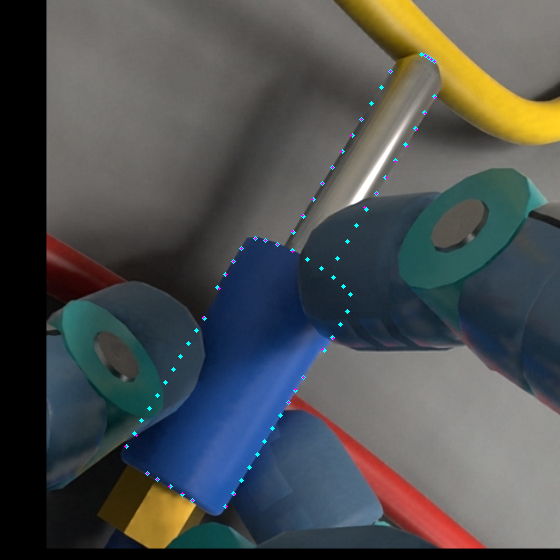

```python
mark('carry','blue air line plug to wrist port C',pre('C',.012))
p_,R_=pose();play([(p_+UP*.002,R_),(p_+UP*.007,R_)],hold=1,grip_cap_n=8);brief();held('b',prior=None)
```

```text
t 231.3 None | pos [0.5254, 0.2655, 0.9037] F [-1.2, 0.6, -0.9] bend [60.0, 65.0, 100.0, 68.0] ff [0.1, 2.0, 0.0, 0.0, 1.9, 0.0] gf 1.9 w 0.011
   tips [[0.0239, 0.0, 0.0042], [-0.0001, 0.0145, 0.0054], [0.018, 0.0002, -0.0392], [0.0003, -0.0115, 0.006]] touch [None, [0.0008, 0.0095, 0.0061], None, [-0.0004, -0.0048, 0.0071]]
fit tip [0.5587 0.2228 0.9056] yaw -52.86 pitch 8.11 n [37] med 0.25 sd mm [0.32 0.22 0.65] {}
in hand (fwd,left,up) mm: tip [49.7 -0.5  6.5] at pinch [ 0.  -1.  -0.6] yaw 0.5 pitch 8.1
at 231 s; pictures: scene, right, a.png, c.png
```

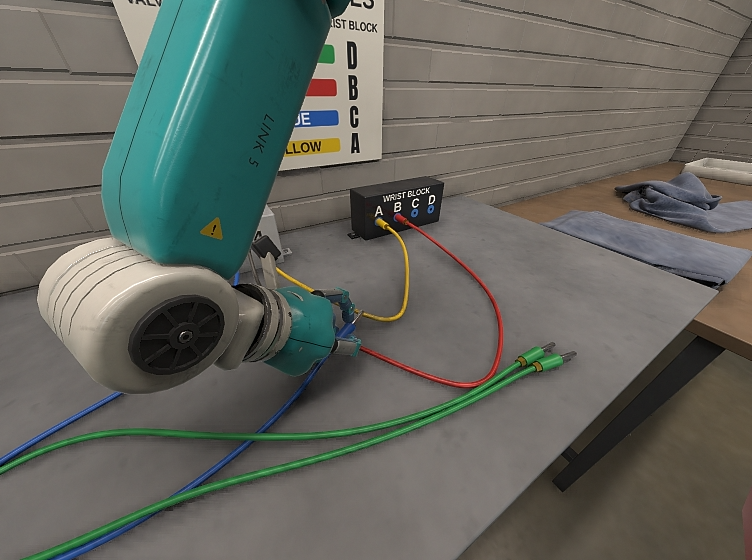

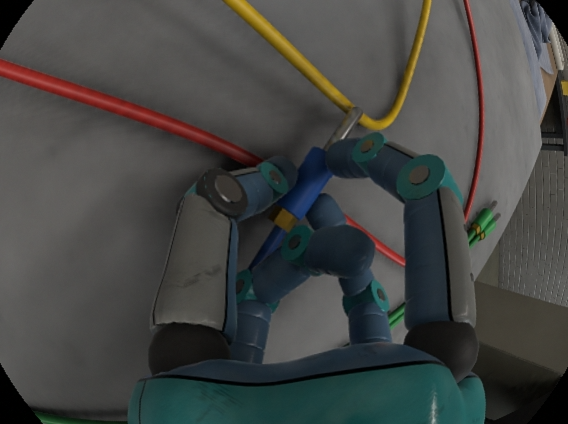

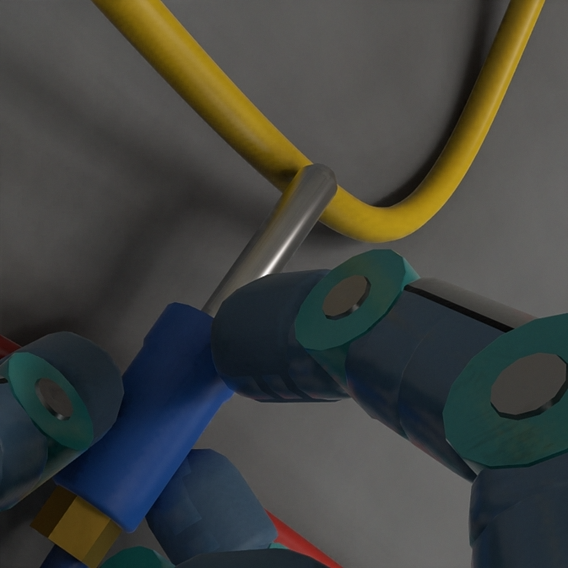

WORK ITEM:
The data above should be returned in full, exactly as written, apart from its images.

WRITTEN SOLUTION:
```python
mark('carry','blue air line plug to wrist port C',pre('C',.012))
p_,R_=pose();play([(p_+UP*.002,R_),(p_+UP*.007,R_)],hold=1,grip_cap_n=8);brief();held('b',prior=None)
```

```text
t 231.3 None | pos [0.5254, 0.2655, 0.9037] F [-1.2, 0.6, -0.9] bend [60.0, 65.0, 100.0, 68.0] ff [0.1, 2.0, 0.0, 0.0, 1.9, 0.0] gf 1.9 w 0.011
   tips [[0.0239, 0.0, 0.0042], [-0.0001, 0.0145, 0.0054], [0.018, 0.0002, -0.0392], [0.0003, -0.0115, 0.006]] touch [None, [0.0008, 0.0095, 0.0061], None, [-0.0004, -0.0048, 0.0071]]
fit tip [0.5587 0.2228 0.9056] yaw -52.86 pitch 8.11 n [37] med 0.25 sd mm [0.32 0.22 0.65] {}
in hand (fwd,left,up) mm: tip [49.7 -0.5  6.5] at pinch [ 0.  -1.  -0.6] yaw 0.5 pitch 8.1
at 231 s; pictures: scene, right, a.png, c.png
```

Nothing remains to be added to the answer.